Friday, 14 February 2025

SS Cyril and Methodius -- 14 February

Readings: Acts 13:46-49; Psalm 116; Luke 10:1-9

Whenever I attend a big event at St Peter's in Rome I end up thinking about that moment in the gospel where James and John asked Jesus for the best seats in the kingdom. At St Peter's everybody wants to get to one of the best seats and will be very happy to tell you when they do get a good place. It means a place in front of everybody else. One year for Ash Wednesday I had a ticket which not only guaranteed me a very good seat but allowed me to receive ashes from the Pope. I found myself becoming quite jealous of this entitlement, wondering what would happen if by some misfortune somebody else took my place. I wondered whether I should make an early Lenten sacrifice and offer my ticket to somebody else. In the end I held on to it, accepted the privilege, promising that if I am offered such a ticket next year I will offer it to someone else. Although it might be a new Pope ...

I don't know how the brothers James and John got along for the rest of their lives. Paul and Barnabas are mentioned in the first reading, brothers in the faith working together, but it was not to continue like that forever. Paul was not easy to get along with. The gospel reading tells us that the disciples were sent out in pairs. The readings are chosen for the feast: we celebrate Cyril and Methodius, blood brothers and brothers in the faith who worked together in the preaching of the gospel.

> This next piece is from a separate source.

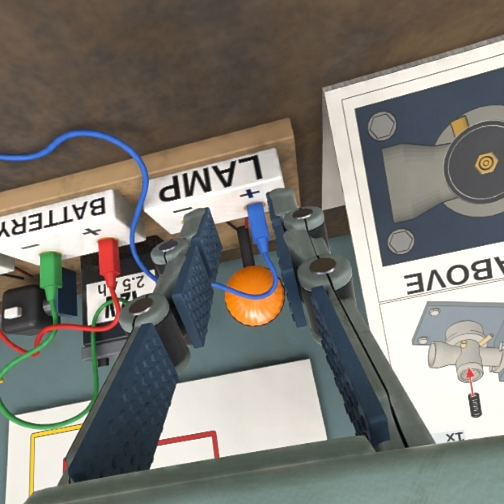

We should not underestimate what an achievement of grace it is where brothers manage to work together. René Girard's analysis of the origins of civilization is well known: so many cities are founded on the blood that flows from fratricide. Cain, the first murderer, was a builder of cities. Jacob and Esau, Romulus and Remus: Augustine already talks about this in his City of God. Perhaps Girard pushes a valuable insight too far. But it is true that the vision of brothers dwelling in unity is realised only where grace triumphs over the egoism that nibbles away in each of us. Inevitably we compare ourselves with others, what they've received, how they are treated, whether they are being preferred to us. Melanie Klein identified envy as the most fundamental truth about human relations, their primary motor. Girard sees it in what he calls 'mimetic rivalry', envy in other words. Am I my brother's keeper? The one I admire, who shares my bread, very easily, and almost inevitably, becomes my rival.

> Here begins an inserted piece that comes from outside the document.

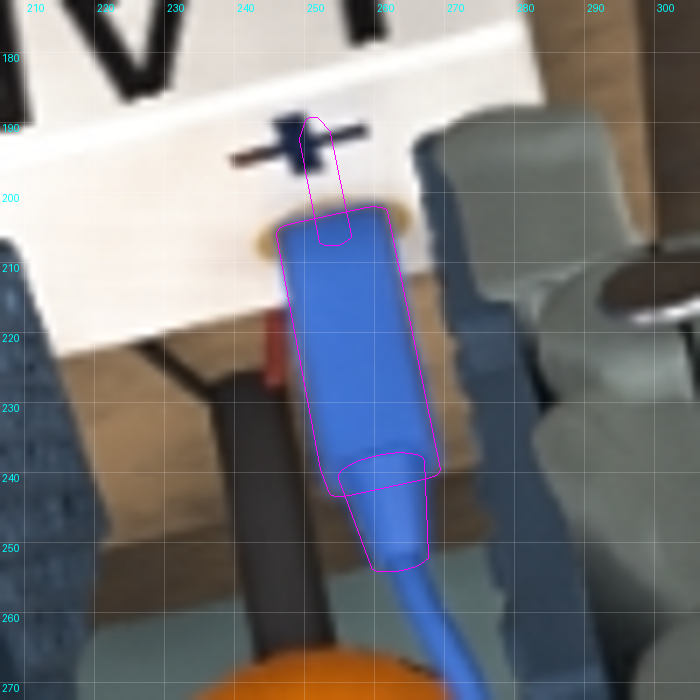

Some are suggesting that Pope Benedict, at the moment of announcing his resignation, was speaking about this fact of life when he referred to a disunity that mars the face of the Church. This is what he said, thinking about difficulties facing the Church:  'Penso in particolare alle colpe contro l’unità della Chiesa, alle divisioni nel corpo ecclesiale' (I think particularly of attacks against the unity of the Church, of divisions in the ecclesial body). Is it the reason for his resignation, some asked, that he became tired of tedious infighting, bickering and jockeying among people who are supposed to be brothers serving the same Lord, preachers of the same gospel. I have no idea whether that is what he was hinting at. I took it to be a more general comment about the scandal of division among Christians that weakens our testimony to the gospel. But we all know the potential of envy and rivalry to disturb and distort human relations. We all know it in the first place in ourselves. We know how we need to work, with God's help, to cope with feelings of envy and rivalry.

Cyril and Methodius were brothers preaching the same gospel, co-workers in the Lord's vineyard. Celebrating their feast as we do each year close to the beginning of Lent reminds us that what we are invited to do in this season is not just to be reconciled with God, but to be reconciled with our brothers, and with ourselves.